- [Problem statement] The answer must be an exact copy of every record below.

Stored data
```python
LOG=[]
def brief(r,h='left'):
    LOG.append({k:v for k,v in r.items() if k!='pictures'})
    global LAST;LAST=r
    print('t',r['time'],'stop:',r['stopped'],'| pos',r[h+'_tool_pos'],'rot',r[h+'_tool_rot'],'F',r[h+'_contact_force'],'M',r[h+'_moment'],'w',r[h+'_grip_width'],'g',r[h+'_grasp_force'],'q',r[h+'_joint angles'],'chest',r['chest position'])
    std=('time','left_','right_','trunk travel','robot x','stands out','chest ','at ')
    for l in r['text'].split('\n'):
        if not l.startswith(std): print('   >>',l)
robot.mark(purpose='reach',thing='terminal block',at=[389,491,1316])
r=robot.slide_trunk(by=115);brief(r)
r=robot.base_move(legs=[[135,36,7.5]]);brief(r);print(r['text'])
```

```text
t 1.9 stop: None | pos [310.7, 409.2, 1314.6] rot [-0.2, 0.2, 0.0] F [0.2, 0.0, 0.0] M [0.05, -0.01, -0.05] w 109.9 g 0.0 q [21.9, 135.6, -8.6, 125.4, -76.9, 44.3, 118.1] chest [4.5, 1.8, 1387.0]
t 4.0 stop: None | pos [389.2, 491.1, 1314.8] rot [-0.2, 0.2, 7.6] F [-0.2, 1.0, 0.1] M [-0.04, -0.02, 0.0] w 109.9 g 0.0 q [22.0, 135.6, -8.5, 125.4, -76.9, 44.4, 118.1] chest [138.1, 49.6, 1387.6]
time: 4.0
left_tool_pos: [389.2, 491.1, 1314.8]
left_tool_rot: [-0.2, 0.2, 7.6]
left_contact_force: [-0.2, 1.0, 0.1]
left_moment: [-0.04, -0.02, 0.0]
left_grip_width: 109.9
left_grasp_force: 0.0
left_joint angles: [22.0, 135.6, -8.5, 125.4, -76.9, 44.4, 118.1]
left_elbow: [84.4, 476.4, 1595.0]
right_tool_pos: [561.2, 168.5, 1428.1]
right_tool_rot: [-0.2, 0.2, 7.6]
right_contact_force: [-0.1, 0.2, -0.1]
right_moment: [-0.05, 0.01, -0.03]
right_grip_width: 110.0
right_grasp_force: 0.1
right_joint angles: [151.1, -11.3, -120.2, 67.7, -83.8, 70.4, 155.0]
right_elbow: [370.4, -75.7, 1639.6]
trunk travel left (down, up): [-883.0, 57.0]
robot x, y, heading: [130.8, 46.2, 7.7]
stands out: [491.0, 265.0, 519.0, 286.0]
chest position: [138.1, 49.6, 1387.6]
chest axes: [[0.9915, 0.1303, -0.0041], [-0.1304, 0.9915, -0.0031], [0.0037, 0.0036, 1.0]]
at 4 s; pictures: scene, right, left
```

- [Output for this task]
```python
LOG=[]
def brief(r,h='left'):
    LOG.append({k:v for k,v in r.items() if k!='pictures'})
    global LAST;LAST=r
    print('t',r['time'],'stop:',r['stopped'],'| pos',r[h+'_tool_pos'],'rot',r[h+'_tool_rot'],'F',r[h+'_contact_force'],'M',r[h+'_moment'],'w',r[h+'_grip_width'],'g',r[h+'_grasp_force'],'q',r[h+'_joint angles'],'chest',r['chest position'])
    std=('time','left_','right_','trunk travel','robot x','stands out','chest ','at ')
    for l in r['text'].split('\n'):
        if not l.startswith(std): print('   >>',l)
robot.mark(purpose='reach',thing='terminal block',at=[389,491,1316])
r=robot.slide_trunk(by=115);brief(r)
r=robot.base_move(legs=[[135,36,7.5]]);brief(r);print(r['text'])
```

```text
t 1.9 stop: None | pos [310.7, 409.2, 1314.6] rot [-0.2, 0.2, 0.0] F [0.2, 0.0, 0.0] M [0.05, -0.01, -0.05] w 109.9 g 0.0 q [21.9, 135.6, -8.6, 125.4, -76.9, 44.3, 118.1] chest [4.5, 1.8, 1387.0]
t 4.0 stop: None | pos [389.2, 491.1, 1314.8] rot [-0.2, 0.2, 7.6] F [-0.2, 1.0, 0.1] M [-0.04, -0.02, 0.0] w 109.9 g 0.0 q [22.0, 135.6, -8.5, 125.4, -76.9, 44.4, 118.1] chest [138.1, 49.6, 1387.6]
time: 4.0
left_tool_pos: [389.2, 491.1, 1314.8]
left_tool_rot: [-0.2, 0.2, 7.6]
left_contact_force: [-0.2, 1.0, 0.1]
left_moment: [-0.04, -0.02, 0.0]
left_grip_width: 109.9
left_grasp_force: 0.0
left_joint angles: [22.0, 135.6, -8.5, 125.4, -76.9, 44.4, 118.1]
left_elbow: [84.4, 476.4, 1595.0]
right_tool_pos: [561.2, 168.5, 1428.1]
right_tool_rot: [-0.2, 0.2, 7.6]
right_contact_force: [-0.1, 0.2, -0.1]
right_moment: [-0.05, 0.01, -0.03]
right_grip_width: 110.0
right_grasp_force: 0.1
right_joint angles: [151.1, -11.3, -120.2, 67.7, -83.8, 70.4, 155.0]
right_elbow: [370.4, -75.7, 1639.6]
trunk travel left (down, up): [-883.0, 57.0]
robot x, y, heading: [130.8, 46.2, 7.7]
stands out: [491.0, 265.0, 519.0, 286.0]
chest position: [138.1, 49.6, 1387.6]
chest axes: [[0.9915, 0.1303, -0.0041], [-0.1304, 0.9915, -0.0031], [0.0037, 0.0036, 1.0]]
at 4 s; pictures: scene, right, left
```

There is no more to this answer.